The Fiat 500 has been on sale since 2008 and as it’s been a big seller since then, there are absolutely loads of examples on the second-hand market. You can buy older models for a few thousand pounds or newer models for around the as-new asking price, but the best-value cars are somewhere in between.
What’s its history?
The Fiat 500 arrived in 2008 and was an instant hit - buyers loved its retro looks and the simple mechanical parts meant that it was affordable to buy. Small engines kept running costs low as well, so it was especially popular with younger drivers.
The initial range included 1.2 and 1.4-litre petrol versions and a 1.3-litre diesel. A two-cylinder 0.9-litre TwinAir model was added to the range later, and then there were a few changes over the years that boosted the power of the diesel and TwinAir engines. A 1.0-litre ‘mild hybrid’ engine was added in 2020, too.
There was a facelift in 2015 that changed the look very slightly, but for the most part the 500 has had the same design all these years. This means even the early cars still look up-to-date and make a great used buy.
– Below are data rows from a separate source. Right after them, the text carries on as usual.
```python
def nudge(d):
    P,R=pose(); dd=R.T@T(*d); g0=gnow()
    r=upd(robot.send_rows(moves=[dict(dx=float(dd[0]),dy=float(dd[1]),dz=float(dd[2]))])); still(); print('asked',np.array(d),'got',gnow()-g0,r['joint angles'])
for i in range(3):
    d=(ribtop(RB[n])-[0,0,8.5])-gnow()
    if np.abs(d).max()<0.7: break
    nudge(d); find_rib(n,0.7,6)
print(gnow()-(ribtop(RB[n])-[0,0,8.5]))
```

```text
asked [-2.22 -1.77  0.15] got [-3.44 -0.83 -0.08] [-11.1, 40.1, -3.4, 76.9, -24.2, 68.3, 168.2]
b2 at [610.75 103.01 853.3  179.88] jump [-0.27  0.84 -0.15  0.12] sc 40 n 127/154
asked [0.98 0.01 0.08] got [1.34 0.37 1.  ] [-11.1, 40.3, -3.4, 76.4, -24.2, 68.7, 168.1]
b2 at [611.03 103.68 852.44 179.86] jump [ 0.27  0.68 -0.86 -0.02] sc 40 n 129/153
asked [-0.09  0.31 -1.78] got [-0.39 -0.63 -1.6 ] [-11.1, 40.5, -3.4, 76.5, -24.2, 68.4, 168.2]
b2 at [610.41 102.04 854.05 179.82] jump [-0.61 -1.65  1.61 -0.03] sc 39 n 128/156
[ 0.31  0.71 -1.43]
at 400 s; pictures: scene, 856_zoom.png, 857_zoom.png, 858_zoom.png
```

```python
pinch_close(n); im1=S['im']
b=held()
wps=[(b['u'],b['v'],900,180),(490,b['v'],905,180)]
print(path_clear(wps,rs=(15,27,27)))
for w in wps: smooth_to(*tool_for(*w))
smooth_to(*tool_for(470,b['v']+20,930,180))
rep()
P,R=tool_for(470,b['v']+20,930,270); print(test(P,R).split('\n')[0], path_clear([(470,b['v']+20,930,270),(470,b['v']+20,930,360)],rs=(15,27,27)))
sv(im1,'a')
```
Used Fiat 500 (Mk1 2008-present)
We’d make sure you buy carefully if you’re after a cheap early car, as they’re getting quite old now and may need repairs if you’re not careful. Go for a newer model and you can choose the excellent TwinAir engine - though it’s not the most economical - or the new 1.0-litre mild hybrid, which is really efficient. Avoid the diesel versions unless you do a lot of miles each year.